Wiñayataqui ("Ce qui se perpétue")

Petit week-end par l’affluence, mais excellent millésime pour le contenu et la qualité du travail, unanimement reconnu par tous les présents.

Il est de manière récurrente difficile de rassembler un maximum de nos amis en ce mois de mai, qui avec son enchaînement de fériés et de ponts prête plus à l’évasion et à la détente, qu’aux studieuses séances de souffleries.

Pour cette circonstance exceptionnelle, nous avions prudemment décommandé notre base de l’Oasis à Montéléger, pour nous replier chez notre secrétaire à Châteauneuf, lieu plus propice au petit aréopage que nous étions !

En tout cas même à huit, on peut se faire plaisir, faire des harmonisations, et surtout profiter "un max" des conseils individualisés du coach : il est en effet à la fois plus délicat pour les "gros poumons" de se mettre trop en avant et se lâcher, et pour les "timides" de rester trop en retrait….Le menu fut complet avec Samedi reprise et approfondissement méticuleux de l’Italaque "Casarasiri" et du Kantu de Quiabaya, et la mise en chantier d’un solide "Poncho negro" de Taypi Ayca et d’un plus léger "Torosa pulka".
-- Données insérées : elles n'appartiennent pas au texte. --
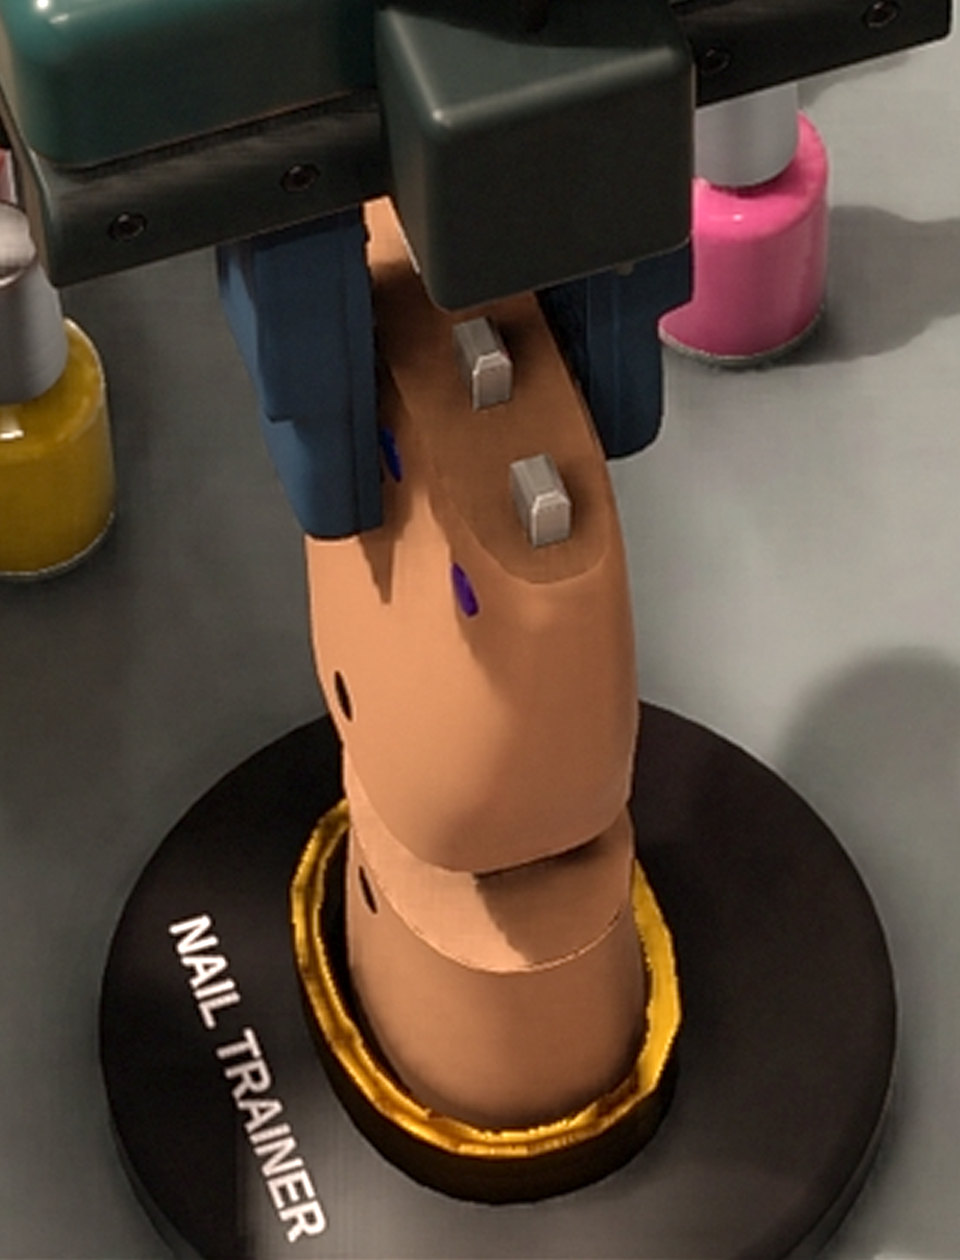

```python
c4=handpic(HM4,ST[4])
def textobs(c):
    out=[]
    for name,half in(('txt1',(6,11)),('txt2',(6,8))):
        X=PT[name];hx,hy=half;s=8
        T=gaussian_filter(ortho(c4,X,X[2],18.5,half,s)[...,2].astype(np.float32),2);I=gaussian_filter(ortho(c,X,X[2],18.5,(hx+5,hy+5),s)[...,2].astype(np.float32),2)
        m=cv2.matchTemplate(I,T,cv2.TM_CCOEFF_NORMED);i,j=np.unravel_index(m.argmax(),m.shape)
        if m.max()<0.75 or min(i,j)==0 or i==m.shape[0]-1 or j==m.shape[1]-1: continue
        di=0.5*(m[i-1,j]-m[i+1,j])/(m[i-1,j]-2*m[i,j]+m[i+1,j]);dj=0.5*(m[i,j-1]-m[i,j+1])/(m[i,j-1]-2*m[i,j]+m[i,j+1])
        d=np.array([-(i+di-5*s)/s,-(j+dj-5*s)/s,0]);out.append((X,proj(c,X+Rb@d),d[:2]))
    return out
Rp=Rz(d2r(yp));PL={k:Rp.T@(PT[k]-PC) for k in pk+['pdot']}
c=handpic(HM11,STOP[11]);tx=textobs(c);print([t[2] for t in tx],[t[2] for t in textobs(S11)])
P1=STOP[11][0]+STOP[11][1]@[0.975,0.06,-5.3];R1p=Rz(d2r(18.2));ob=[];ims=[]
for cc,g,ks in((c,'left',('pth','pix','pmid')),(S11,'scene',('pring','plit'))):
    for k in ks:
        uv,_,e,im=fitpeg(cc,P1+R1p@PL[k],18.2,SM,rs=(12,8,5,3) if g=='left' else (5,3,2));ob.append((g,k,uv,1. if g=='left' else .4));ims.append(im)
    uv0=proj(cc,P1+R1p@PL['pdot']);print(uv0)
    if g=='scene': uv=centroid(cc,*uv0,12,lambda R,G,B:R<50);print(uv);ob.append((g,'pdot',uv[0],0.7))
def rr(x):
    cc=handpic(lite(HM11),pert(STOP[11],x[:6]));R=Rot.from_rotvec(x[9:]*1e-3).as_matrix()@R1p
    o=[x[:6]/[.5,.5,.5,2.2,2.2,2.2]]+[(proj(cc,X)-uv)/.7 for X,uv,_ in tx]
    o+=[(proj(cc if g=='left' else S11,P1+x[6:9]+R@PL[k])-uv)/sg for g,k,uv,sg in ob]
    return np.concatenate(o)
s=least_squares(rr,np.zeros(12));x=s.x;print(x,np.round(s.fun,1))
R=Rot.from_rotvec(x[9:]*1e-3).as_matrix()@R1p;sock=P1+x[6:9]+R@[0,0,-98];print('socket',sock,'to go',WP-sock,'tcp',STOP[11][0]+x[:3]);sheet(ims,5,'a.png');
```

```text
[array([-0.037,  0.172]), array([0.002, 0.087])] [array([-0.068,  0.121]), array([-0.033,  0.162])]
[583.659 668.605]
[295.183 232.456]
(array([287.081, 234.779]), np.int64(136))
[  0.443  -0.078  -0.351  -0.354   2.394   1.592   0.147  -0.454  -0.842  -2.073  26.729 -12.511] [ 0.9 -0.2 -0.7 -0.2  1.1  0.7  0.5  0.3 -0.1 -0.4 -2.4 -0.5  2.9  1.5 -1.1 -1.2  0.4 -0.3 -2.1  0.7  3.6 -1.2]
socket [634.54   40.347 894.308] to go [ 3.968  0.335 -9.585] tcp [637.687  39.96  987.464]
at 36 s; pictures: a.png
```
Dimanche travail en profondeur et "Grabación" pour la postérité, séance du dimanche plus longue qu’à l’accoutumé, comme pour mieux inscrire ces morceaux dans le marbre de nos mémoires !

Ajouter à cela que le temps des barbecues est revenu, et que cela ne nuit en rien, bien au contraire, au bilan de ce week-end – Vivement le prochain, que l’on reprenne tout ça avec les copains-copines ! ……..Et peut-être va-t-il être temps de sortir les" Jacha Sikus" de la Naphtaline ?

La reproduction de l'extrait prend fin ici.